O que é a árvore de Frankenstein?

A árvore Frankenstein não é tão assustadora quanto seu nome

Você já ouviu falar da árvore Frankenstein? Sim, existe, mas certamente não é como você imagina. Não é uma árvore assustadora que podemos usar como decoração para o Halloween, se não um projeto combinado entre arte, conservação e agricultura. Na verdade, é uma árvore capaz de dar um total de 40 variedades diferentes de frutas.

Certamente você está se perguntando como isso é possível. Para esclarecer dúvidas relacionadas a esse curioso vegetal, explicaremos neste artigo o que é a árvore de Frankenstein e como ela foi criada. Sem dúvida, é um projeto extremamente interessante que mostra que o ser humano também é capaz de criar coisas boas para o mundo e o meio ambiente.

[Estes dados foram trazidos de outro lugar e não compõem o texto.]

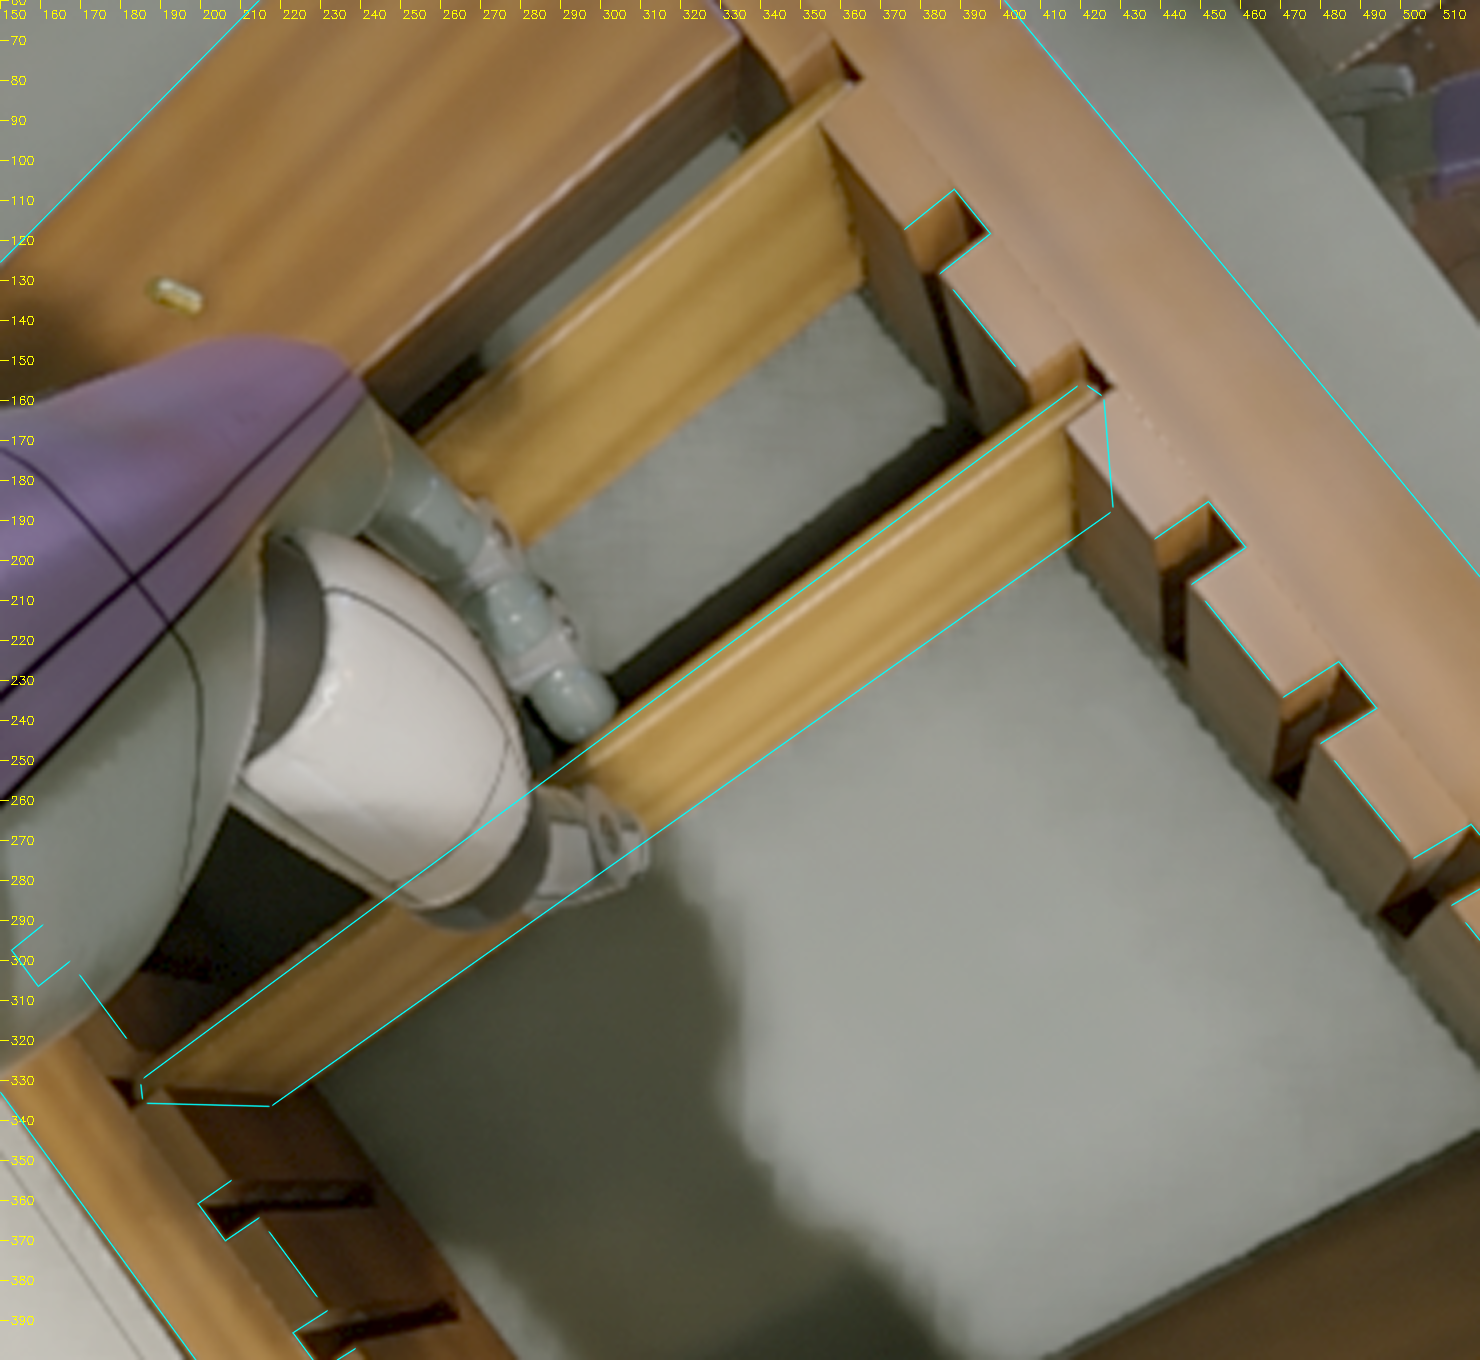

O que é a árvore de Frankenstein?

A árvore Frankenstein foi criada pelo professor de arte Sam Van Aken

Apesar de seu nome vir do famoso e horrível monstro Frankenstein, sua aparência acaba sendo muito mais bonita. Se eles são semelhantes de alguma forma, é na forma como são criados. Assim como o monstro de Frankenstein era feito de diferentes partes de diferentes corpos humanos, esta árvore também tem partes de várias espécies, 40 para ser exato, que foram unidos por enxertos. Por isso também é conhecida como "a árvore dos 40 frutos".

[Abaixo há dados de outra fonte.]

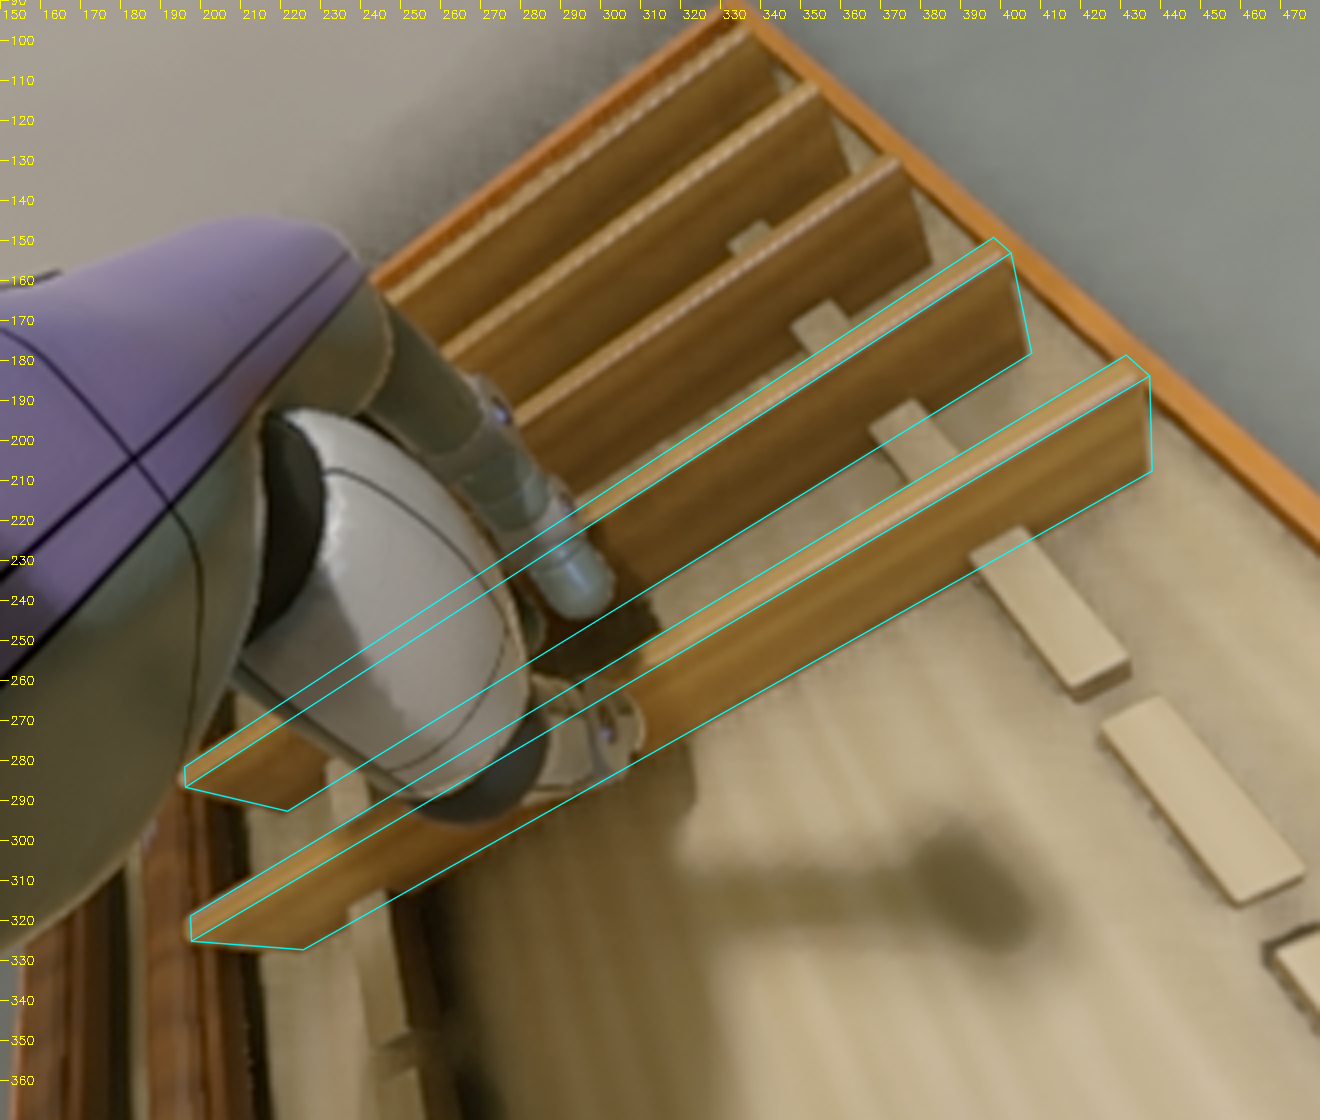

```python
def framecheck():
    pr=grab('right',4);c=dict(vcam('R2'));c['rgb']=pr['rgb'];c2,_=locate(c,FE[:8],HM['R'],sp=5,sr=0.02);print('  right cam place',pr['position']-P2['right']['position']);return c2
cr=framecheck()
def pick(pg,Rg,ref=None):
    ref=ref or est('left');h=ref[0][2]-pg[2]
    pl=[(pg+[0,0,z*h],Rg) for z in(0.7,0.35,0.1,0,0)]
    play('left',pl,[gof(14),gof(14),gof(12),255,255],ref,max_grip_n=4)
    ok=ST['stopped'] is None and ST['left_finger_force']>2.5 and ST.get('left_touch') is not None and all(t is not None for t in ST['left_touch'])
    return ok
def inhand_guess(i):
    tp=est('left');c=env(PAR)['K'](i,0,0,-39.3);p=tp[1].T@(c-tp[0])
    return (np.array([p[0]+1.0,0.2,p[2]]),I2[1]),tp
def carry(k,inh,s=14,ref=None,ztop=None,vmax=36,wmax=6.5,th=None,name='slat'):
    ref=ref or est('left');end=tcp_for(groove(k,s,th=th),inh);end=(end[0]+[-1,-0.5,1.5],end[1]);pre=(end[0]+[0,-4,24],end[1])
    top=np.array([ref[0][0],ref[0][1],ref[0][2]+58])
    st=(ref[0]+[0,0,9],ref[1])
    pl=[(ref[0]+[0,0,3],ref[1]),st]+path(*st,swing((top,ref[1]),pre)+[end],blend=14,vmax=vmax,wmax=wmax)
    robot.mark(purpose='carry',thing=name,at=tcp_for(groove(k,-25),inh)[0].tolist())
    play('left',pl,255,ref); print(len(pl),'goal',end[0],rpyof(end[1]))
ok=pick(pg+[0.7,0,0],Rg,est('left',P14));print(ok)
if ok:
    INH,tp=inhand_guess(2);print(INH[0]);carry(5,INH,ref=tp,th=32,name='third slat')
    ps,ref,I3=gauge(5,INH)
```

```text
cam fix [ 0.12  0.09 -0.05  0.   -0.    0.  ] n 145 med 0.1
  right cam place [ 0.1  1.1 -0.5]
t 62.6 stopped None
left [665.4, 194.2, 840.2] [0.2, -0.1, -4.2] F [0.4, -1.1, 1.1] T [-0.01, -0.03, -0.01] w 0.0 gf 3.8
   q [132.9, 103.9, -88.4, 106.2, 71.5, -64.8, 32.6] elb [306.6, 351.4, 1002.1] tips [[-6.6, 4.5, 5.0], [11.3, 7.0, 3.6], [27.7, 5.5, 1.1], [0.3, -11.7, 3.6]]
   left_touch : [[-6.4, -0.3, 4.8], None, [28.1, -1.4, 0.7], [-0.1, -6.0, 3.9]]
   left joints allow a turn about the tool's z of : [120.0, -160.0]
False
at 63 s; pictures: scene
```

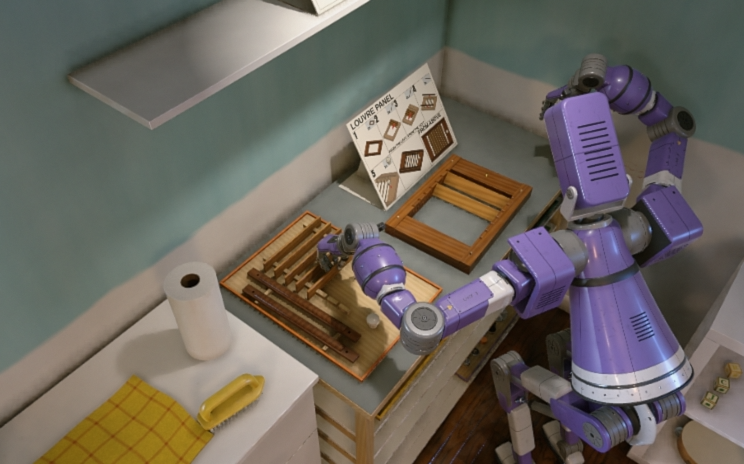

Este projeto foi iniciado por Sam Van Aken, professor de artes na Syracuse University, Nova York, em 2008. Este trabalho transcende a arte, conservação e agricultura. Aliás, o próprio criador diz que é “uma cápsula viva da biodiversidade” cujo objetivo é conscientizar sobre a perda de diversidade das frutas que hoje estamos acostumados a consumir.

A árvore dos 40 frutos

Não é por acaso que Van Aken escolheu um total de 40 frutas. Segundo ele, "nas religiões ocidentais é usado como um número não quantificável, como sinônimo de multidão". Com esta eleição quis conscientizar a humanidade sobre a perda que sofre a diversidade alimentar. A professora de artes destaca que “quase todas as nossas fruteiras foram trazidas para cá pelos imigrantes, então não é só comida: nossa cultura está ligada a essas frutas, que são a nossa história”.

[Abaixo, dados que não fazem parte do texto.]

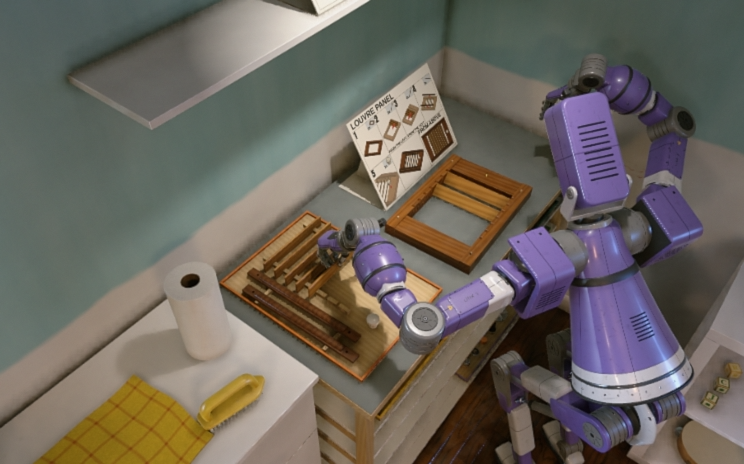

Cerca de um século atrás, cerca de 2.000 variedades diferentes de pêssegos, 2.000 tipos diferentes de ameixas e aproximadamente 800 espécies de maçãs eram cultivadas apenas nos Estados Unidos. Mas hoje resta apenas uma pequena fração de toda essa variedade, muitas das quais ameaçadas pela industrialização que está ocorrendo na agricultura. Embora muitos dos diferentes tipos de frutas fossem muito populares em sua época, eles desapareceram porque se deterioraram muito durante os processos realizados na agricultura de grande escala, como o transporte a longas distâncias ou a colheita mecânica dos frutos.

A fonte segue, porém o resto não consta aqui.